Years ago when many of us were children we lived in a society where our front doors were never locked. We seldom saw or heard about violence in our neighborhoods. If we saw an act of violence committed by a media hero on radio, television, the movies, children's books or comic books it was because the good guy was fighting evil.
Seldom was the bad guy killed. If the "bad guy" was killed it was usually off camera or bloodless.
The music we listened to was sanitized. Remember when "Louie, Louie" was banned from the radio?
We lived in a society where the worst thing kids did at school was chew gum or smoke cigarettes. If we walked blocks to the corner candy store to satisfy our sweet tooth our parents were not worried about our safety.

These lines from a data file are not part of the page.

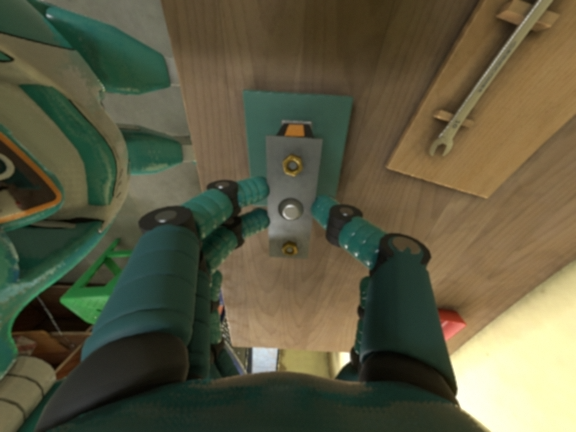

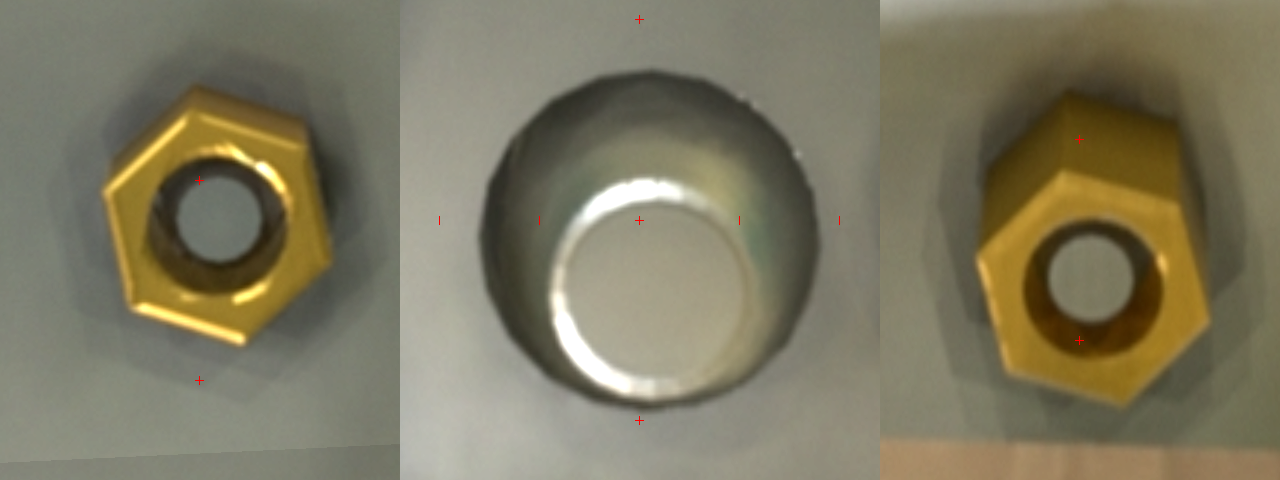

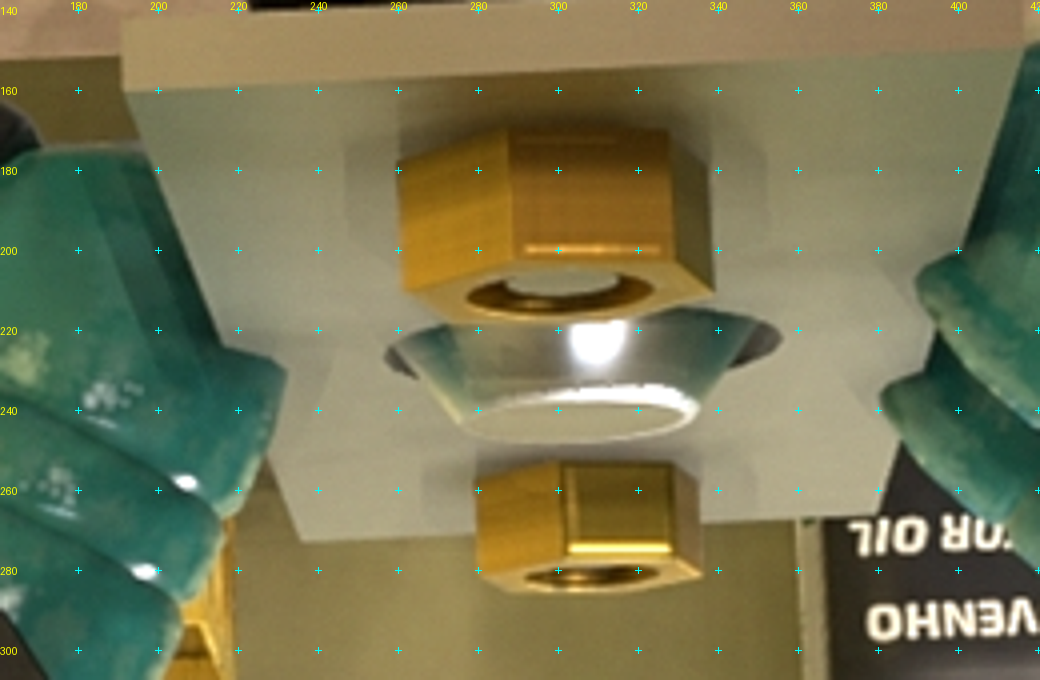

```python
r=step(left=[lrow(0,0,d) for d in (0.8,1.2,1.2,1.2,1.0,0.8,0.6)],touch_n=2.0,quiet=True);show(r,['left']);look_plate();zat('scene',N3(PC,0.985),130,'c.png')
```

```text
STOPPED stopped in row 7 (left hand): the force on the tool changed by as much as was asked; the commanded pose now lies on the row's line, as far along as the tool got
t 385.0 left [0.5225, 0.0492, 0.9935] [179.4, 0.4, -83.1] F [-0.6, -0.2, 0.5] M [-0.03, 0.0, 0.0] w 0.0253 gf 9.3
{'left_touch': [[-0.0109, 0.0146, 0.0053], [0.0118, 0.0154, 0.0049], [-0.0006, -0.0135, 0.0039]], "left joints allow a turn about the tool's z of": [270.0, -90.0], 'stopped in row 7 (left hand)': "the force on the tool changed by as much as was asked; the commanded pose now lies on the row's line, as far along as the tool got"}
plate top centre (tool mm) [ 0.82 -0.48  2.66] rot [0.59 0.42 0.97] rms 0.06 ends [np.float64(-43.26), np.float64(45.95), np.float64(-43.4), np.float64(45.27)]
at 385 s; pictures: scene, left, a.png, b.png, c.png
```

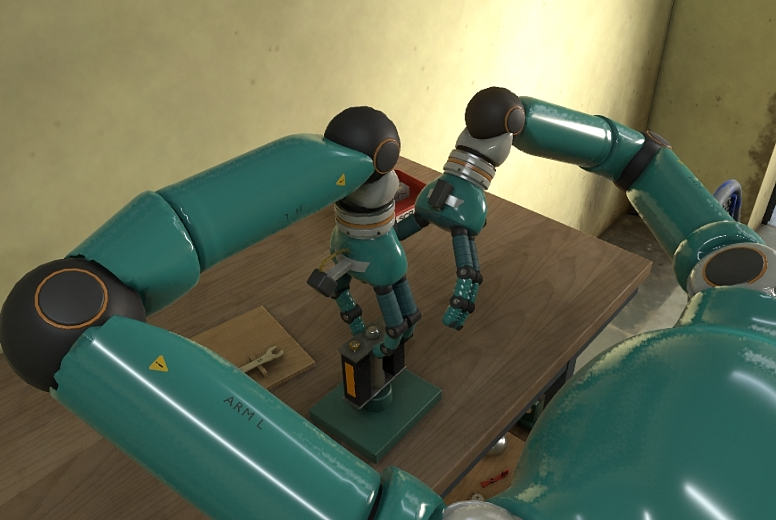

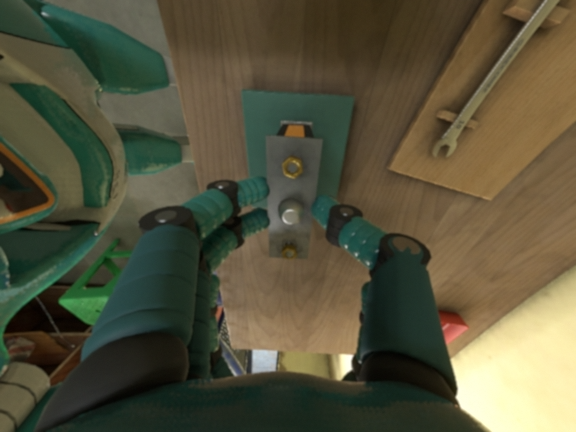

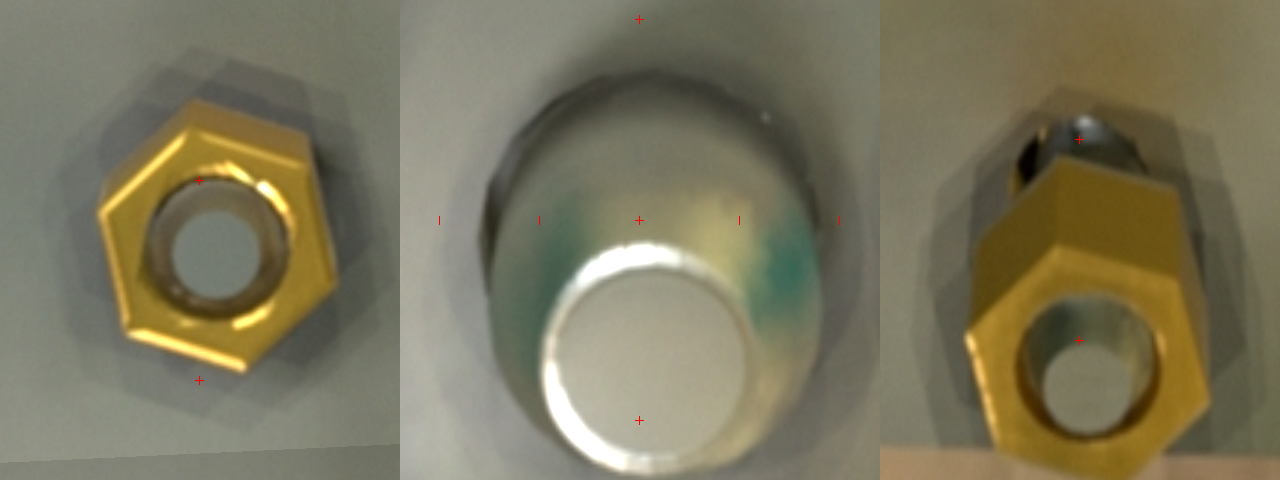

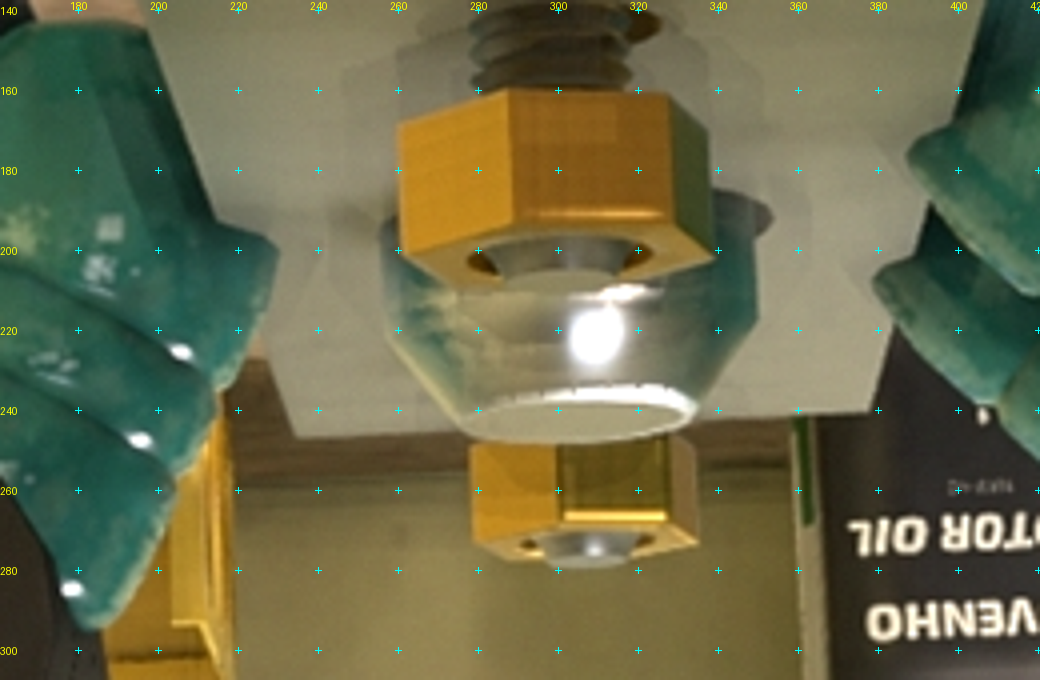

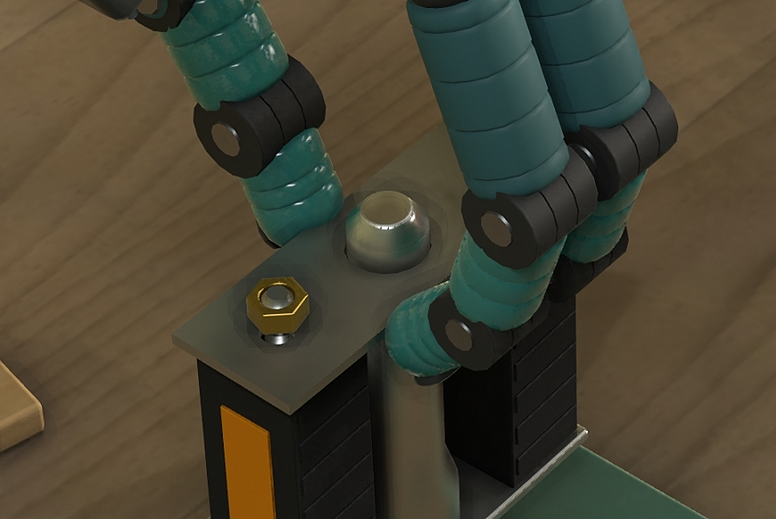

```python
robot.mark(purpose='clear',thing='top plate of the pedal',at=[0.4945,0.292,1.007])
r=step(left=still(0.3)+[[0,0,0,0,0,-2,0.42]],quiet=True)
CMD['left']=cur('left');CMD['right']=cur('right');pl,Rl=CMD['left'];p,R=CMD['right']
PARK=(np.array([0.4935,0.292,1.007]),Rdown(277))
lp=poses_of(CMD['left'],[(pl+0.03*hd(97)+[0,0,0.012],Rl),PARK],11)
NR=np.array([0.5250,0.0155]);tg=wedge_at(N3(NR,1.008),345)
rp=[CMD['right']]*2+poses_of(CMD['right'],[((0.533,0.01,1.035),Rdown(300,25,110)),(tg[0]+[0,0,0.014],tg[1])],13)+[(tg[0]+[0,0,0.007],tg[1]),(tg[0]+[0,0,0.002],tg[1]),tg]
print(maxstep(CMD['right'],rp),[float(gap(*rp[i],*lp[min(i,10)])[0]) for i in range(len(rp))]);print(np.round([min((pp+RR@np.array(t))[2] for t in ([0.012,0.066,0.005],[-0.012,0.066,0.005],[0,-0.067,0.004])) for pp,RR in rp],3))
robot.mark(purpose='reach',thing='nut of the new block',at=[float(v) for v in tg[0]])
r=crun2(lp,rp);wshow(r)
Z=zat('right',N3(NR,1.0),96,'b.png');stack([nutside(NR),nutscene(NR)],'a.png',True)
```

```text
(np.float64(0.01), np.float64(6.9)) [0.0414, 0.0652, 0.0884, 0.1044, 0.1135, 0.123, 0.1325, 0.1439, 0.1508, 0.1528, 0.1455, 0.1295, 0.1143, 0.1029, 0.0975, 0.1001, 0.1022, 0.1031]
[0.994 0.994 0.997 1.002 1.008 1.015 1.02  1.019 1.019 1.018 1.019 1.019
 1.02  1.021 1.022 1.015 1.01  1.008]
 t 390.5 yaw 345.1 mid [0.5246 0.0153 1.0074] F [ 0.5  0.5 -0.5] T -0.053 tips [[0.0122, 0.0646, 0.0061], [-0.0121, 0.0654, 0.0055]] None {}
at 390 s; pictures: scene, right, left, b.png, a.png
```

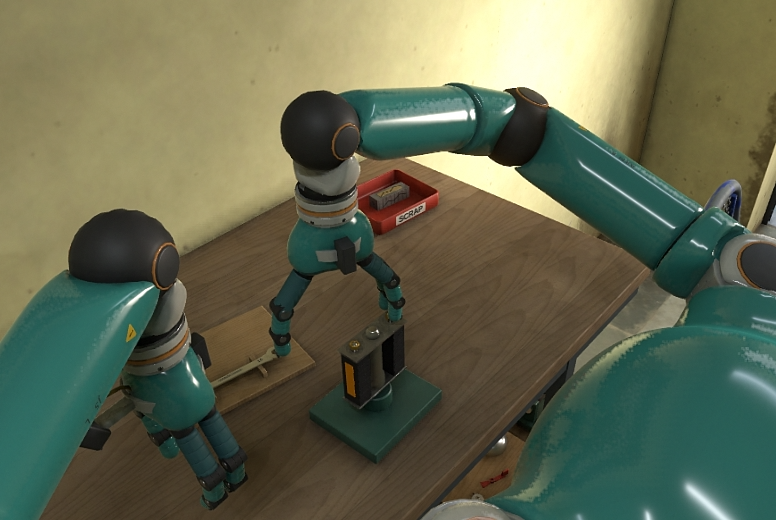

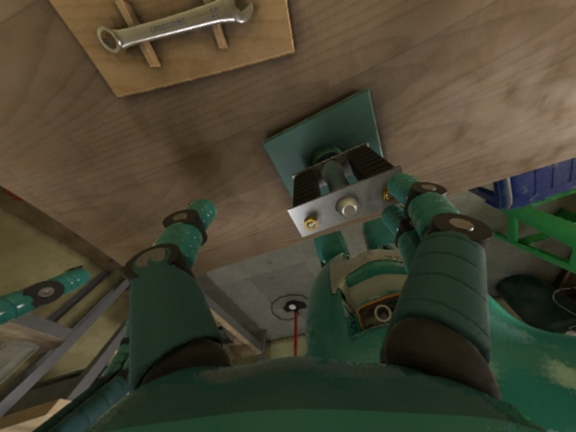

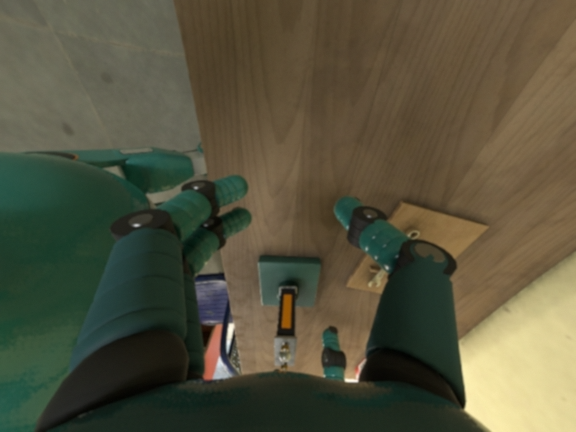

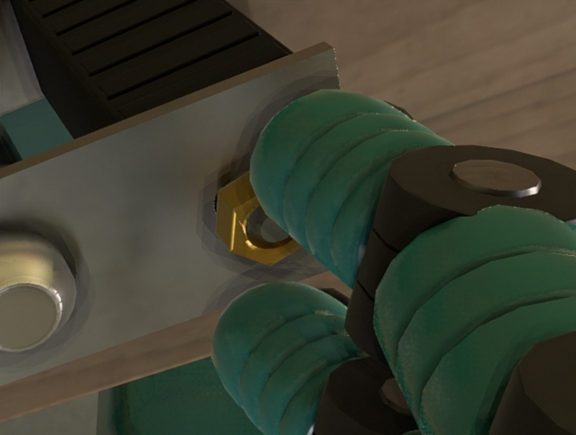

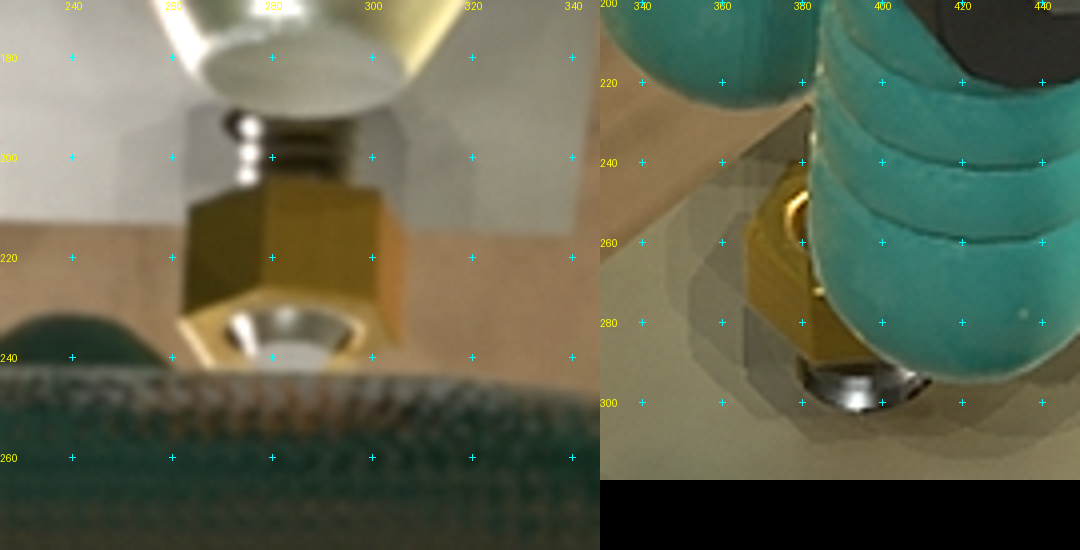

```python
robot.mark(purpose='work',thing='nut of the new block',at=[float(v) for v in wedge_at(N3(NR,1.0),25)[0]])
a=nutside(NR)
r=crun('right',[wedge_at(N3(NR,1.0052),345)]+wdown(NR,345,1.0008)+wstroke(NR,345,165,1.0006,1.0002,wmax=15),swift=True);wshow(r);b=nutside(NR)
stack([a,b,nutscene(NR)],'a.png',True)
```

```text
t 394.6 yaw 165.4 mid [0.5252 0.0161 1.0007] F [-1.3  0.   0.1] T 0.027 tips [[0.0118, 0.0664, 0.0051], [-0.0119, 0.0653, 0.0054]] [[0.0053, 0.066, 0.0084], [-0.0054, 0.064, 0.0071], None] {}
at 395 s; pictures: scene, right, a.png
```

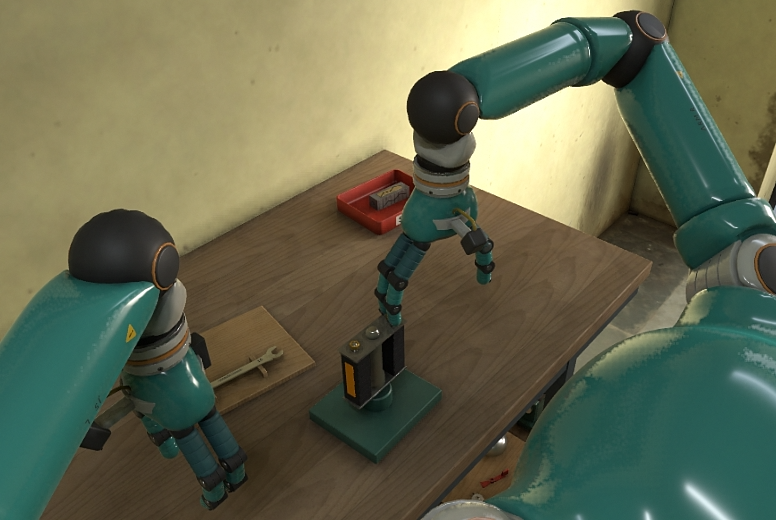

Our childhood world was a safe one.
Our monsters were mostly phantoms of our imaginations. There were evils we didn't understand far away in Europe or Russia. And children were starving in Asia or Africa. But in our neighborhoods, our schools, and most of our homes, we were safe.
Today, children live in a society overflowing with violence at every turn and filled with danger our parents could not even have imagined. They play with ultra-realistic video games which award points if they rape and murder people.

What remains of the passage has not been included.